Abstract
WE opened this little pamphlet in the hope of finding in it a new contribution to the literature of the self-fertilisation and cross-fertilisation of plants, but were disappointed to discover that it consisted of little besides a résumé of the labours of others in this field. The instances in which the self-fertilisation of hermaphrodite flowers is prevented by the fact that the stigma and the stamens ripen at different times, are mostly taken from Prof. Hildebrand's “Die Geschlechter-Vertheilung bei den Pflanzen,” and from that botanist's contributions to the “Botanische Zeitung.” On the laws of dimorphism and trimorphism we have little but the examples so elaborately worked out by Mr. Darwin in the genera Linum, Primula, and Lythrum.

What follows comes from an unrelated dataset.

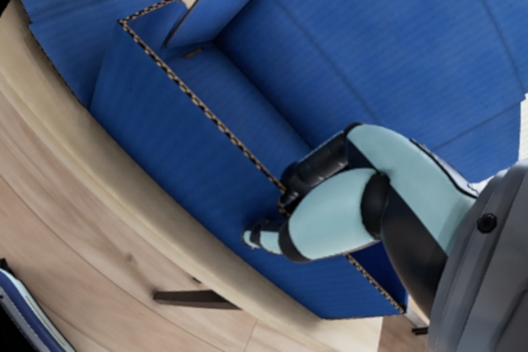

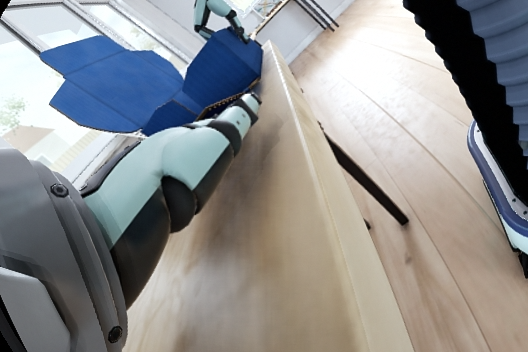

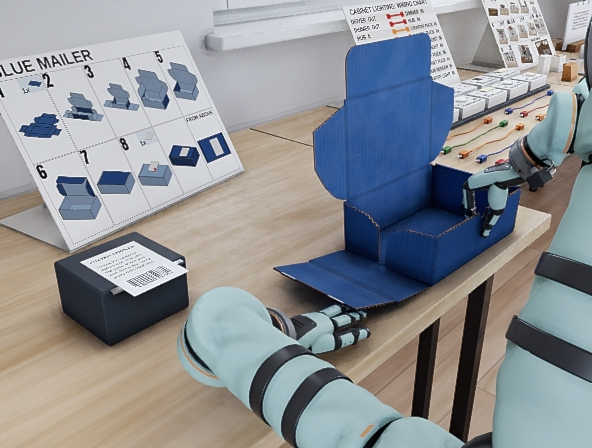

It is singular that from the time that Sprengel first called attention to the provisions, which favour cross-fertilisation in plants, now more than seventy years since, so little had been done in this field until the researches of the two eminent botanists above named, and even now they have so few fellow-labourers. There is no department of physiological botany more beneath the eye of very dweller in the country, or of any one who possesses a garden, none which presents so many points of interest even to the casual observer, and so many illustrations for the advocate of the doctrine of “design,” and none in which a careful series of observations would be more fertile in results of importance. If country botanists would bestow a portion of the energy which has been wasted in mere collecting, and the eradication of rare plants from their native haunts, on systematic physiological observations, the gain to genuine science would be immense.
Das Gesetz der vermiedenen Selbstbefruchtung bei den höheren Pflanzen.